Additionally, the tool provides a publicly available central portal that demonstrates the ways that pharma companies are supporting open innovation, through working with researchers in both hospitals and universities across the UK.

ABPI LINC will benefit clinical research in the long-term,” said Damian Mole, MRC senior clinical fellow and honorary consultant surgeon at the University of Edinburgh, when discussing the launch in the ABPI release. Industry-academic partnerships are vital to keep the UK at the forefront of cutting-edge research and this tool will allow our university researchers to fully explore and compete for the funding and collaborative projects on offer. ABPI LINC will undoubtedly foster these links and speed up drug discovery research.”

“As co-chair of the research partnership around neurodegeneration between Eisai and UCL, I know first-hand how collaboration with scientists in the pharmaceutical industry can help in the fight to find effective treatments,” added Professor Alan Thompson, dean of the faculty of Brain Sciences at UCL. “ABPI LINC will help place the UK’s unrivalled scientific expertise at the forefront of that fight, whether that’s in university, hospital or pharma laboratories.”

So far, the database already includes around 370 projects and will be routinely updated as new projects are offered. The search function will enable users to specifically look for projects based on compounds, funding, non-specific partnership, investigator-initiated studies, equipment and resources, collaboration facilitators and challenges — or a mix of these. Additionally, users can search by company name.

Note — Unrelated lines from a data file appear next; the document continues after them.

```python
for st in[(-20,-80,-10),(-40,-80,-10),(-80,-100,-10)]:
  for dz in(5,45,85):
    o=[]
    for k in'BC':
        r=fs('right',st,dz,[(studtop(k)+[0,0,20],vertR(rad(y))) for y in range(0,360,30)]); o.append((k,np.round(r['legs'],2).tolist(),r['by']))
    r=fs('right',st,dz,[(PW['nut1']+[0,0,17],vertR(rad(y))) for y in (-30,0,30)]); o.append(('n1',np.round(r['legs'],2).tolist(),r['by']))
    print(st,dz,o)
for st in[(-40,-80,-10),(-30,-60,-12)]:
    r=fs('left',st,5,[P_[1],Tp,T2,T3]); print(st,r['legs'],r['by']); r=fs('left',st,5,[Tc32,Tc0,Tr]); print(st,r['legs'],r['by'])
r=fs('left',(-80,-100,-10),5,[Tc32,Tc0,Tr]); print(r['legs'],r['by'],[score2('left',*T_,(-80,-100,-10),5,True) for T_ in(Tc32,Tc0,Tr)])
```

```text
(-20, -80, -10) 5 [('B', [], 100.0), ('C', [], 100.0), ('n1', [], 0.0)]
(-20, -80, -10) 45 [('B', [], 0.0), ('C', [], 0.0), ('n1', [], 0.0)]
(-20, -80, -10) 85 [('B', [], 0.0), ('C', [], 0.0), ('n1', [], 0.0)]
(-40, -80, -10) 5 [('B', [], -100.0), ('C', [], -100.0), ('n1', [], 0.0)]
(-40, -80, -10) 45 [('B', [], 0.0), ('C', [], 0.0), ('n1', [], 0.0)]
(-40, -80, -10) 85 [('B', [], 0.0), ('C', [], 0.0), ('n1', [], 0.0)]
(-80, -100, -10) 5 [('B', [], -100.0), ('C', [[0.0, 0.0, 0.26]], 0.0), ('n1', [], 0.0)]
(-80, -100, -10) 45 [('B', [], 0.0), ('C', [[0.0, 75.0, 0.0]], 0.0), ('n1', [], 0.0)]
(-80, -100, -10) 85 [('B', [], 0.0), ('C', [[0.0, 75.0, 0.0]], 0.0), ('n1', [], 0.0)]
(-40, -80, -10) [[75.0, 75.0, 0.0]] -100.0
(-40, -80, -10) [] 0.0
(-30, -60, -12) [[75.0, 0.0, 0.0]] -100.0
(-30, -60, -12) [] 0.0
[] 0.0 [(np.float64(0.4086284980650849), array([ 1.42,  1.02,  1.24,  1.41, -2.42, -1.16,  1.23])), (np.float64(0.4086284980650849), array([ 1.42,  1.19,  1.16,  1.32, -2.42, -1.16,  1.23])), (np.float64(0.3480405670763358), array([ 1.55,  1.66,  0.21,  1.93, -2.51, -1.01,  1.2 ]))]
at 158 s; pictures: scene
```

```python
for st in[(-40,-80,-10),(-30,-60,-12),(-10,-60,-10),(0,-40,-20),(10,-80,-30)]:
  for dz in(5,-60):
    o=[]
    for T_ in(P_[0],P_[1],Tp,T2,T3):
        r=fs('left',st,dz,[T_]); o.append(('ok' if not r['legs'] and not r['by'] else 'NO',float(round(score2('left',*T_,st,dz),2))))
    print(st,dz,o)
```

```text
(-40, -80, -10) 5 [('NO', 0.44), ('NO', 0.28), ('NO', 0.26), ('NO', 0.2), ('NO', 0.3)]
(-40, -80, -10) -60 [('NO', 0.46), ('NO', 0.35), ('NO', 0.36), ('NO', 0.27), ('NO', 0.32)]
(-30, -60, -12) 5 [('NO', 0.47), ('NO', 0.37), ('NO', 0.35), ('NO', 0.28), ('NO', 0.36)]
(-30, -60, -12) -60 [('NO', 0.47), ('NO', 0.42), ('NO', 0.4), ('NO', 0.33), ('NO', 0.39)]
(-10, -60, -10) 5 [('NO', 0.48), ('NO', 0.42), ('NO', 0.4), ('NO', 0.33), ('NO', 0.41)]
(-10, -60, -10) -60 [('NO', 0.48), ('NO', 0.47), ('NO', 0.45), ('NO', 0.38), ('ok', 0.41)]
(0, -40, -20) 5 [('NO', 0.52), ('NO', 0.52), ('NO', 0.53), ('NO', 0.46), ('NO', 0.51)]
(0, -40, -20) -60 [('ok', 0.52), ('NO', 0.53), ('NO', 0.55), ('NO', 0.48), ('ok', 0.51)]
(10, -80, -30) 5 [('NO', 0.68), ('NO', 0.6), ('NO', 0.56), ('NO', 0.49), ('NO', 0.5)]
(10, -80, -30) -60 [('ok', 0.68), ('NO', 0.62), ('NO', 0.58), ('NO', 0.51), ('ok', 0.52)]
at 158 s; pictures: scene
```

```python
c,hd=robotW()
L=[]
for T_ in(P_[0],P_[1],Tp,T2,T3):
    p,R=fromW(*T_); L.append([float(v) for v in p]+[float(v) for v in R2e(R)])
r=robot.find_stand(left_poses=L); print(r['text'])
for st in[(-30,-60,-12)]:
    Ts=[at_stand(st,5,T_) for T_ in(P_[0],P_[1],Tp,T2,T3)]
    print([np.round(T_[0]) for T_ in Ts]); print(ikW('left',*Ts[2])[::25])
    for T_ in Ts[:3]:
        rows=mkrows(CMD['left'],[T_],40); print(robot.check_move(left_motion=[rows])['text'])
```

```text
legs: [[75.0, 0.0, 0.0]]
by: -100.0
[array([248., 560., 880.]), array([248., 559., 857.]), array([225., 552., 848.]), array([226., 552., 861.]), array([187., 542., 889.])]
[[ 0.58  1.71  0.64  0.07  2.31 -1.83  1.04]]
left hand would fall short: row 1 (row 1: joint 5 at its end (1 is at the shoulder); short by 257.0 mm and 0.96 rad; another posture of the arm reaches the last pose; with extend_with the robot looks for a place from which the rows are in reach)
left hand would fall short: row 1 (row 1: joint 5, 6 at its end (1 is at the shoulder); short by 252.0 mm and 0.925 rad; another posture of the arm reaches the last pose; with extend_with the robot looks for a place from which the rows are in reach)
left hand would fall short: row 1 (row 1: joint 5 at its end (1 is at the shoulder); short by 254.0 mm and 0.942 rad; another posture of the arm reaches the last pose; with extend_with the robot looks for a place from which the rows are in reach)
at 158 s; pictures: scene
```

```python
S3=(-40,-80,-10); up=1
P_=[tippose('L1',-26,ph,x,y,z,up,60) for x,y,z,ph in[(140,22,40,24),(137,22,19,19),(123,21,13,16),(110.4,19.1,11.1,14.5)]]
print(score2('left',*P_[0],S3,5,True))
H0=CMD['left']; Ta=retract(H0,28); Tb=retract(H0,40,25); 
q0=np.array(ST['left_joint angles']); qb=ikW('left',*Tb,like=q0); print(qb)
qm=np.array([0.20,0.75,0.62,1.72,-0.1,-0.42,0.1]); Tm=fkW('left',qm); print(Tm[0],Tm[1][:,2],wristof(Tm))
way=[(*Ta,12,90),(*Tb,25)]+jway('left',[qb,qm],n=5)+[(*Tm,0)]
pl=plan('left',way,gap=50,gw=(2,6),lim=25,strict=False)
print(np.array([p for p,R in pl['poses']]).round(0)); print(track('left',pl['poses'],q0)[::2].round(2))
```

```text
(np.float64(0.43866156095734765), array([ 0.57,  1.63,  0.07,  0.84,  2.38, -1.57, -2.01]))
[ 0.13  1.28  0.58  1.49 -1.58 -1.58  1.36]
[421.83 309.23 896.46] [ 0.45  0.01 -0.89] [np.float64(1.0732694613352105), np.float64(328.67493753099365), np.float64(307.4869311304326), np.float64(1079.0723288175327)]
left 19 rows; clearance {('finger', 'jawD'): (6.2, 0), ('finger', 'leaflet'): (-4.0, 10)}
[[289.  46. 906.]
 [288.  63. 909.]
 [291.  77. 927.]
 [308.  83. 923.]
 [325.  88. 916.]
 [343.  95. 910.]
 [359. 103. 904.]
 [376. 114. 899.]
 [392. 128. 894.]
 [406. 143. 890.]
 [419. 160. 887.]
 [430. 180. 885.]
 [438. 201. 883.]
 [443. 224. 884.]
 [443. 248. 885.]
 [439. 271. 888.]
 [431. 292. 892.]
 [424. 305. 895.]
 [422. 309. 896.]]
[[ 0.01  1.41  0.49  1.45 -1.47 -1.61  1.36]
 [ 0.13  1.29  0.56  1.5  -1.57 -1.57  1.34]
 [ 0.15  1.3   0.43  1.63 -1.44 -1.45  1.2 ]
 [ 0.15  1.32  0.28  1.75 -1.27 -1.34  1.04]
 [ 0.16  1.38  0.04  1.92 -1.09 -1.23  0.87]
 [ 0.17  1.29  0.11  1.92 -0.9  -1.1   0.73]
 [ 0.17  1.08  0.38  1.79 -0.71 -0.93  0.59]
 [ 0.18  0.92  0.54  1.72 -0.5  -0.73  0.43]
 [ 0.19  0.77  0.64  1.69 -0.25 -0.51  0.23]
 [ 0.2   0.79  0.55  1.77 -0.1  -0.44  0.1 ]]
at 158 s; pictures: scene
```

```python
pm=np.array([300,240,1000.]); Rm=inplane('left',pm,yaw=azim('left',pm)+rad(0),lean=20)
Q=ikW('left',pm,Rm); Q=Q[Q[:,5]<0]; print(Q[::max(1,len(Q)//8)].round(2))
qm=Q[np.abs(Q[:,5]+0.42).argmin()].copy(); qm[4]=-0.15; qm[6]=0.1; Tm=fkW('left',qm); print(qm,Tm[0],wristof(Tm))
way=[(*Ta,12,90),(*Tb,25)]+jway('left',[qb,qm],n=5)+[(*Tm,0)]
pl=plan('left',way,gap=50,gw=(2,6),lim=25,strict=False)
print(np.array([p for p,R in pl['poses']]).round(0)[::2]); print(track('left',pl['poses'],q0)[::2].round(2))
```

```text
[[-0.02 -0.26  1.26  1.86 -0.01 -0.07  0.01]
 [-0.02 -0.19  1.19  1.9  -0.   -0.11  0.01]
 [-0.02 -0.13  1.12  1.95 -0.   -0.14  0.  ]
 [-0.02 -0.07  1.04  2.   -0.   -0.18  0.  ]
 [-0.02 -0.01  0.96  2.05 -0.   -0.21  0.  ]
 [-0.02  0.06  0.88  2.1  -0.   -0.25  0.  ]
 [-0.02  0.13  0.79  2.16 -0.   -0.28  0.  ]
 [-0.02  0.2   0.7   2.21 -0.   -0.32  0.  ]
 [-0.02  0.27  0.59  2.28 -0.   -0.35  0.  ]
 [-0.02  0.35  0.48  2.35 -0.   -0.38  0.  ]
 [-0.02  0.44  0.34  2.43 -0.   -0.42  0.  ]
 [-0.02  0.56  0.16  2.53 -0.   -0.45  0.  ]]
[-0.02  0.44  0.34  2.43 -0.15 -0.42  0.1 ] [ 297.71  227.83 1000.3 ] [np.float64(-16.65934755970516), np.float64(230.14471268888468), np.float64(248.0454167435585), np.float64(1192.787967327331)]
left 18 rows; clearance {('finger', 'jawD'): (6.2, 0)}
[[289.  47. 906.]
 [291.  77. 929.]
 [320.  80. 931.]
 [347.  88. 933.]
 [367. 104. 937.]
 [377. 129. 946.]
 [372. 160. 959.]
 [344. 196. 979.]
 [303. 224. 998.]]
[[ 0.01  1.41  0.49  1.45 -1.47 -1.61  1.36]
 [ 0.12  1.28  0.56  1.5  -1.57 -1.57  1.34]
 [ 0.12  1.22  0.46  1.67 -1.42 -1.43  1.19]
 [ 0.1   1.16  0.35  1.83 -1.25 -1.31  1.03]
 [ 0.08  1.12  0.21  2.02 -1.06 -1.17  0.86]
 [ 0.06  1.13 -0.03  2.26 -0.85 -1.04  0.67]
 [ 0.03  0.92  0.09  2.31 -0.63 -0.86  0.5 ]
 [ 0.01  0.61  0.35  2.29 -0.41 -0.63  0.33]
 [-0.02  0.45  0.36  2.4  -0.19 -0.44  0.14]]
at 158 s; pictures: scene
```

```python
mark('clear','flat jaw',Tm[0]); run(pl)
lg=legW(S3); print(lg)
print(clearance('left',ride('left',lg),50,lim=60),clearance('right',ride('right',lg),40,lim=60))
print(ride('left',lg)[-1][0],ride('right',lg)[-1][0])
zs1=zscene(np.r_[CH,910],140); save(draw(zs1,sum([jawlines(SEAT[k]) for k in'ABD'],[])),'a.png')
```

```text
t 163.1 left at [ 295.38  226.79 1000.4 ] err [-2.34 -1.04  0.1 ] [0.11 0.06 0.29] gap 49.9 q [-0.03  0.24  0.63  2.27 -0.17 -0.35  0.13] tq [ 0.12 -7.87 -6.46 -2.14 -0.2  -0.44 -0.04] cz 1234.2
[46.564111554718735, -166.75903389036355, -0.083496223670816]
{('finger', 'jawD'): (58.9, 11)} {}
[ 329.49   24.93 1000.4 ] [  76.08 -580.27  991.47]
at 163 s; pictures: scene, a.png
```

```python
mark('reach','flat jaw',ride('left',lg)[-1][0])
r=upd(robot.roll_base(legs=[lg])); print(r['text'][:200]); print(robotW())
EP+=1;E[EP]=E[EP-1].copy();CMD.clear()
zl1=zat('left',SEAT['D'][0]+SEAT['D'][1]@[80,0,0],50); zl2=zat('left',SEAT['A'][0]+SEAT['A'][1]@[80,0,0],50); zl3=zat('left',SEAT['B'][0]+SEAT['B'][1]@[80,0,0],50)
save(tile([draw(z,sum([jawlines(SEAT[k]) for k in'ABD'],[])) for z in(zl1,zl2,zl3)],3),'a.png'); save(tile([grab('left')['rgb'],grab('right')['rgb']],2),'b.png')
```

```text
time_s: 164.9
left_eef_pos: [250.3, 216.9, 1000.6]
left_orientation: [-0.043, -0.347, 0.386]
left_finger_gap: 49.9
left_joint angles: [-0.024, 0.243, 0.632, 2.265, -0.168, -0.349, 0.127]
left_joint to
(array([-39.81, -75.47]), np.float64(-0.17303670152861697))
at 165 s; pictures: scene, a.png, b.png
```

“Collaboration has never been more important for successfully delivering new therapies for patients,” emphasized Dr Malcolm Skingle, CBE, chair of the ABPI’s Academic Liaison Expert Network and director of GSK’s Academic Liaison Worldwide Business Development, who authored the foreword to the ABPI LINC booklet. “Innovation requires a vast range of skills, resources and knowledge, which no single organisation can hold by themselves. ABPI LINC makes this collaboration easier than ever and has the potential to make a real difference to the speed of innovation in the UK by linking together the world-beating expertise we have in our universities, in the NHS and in the pharmaceutical industry.”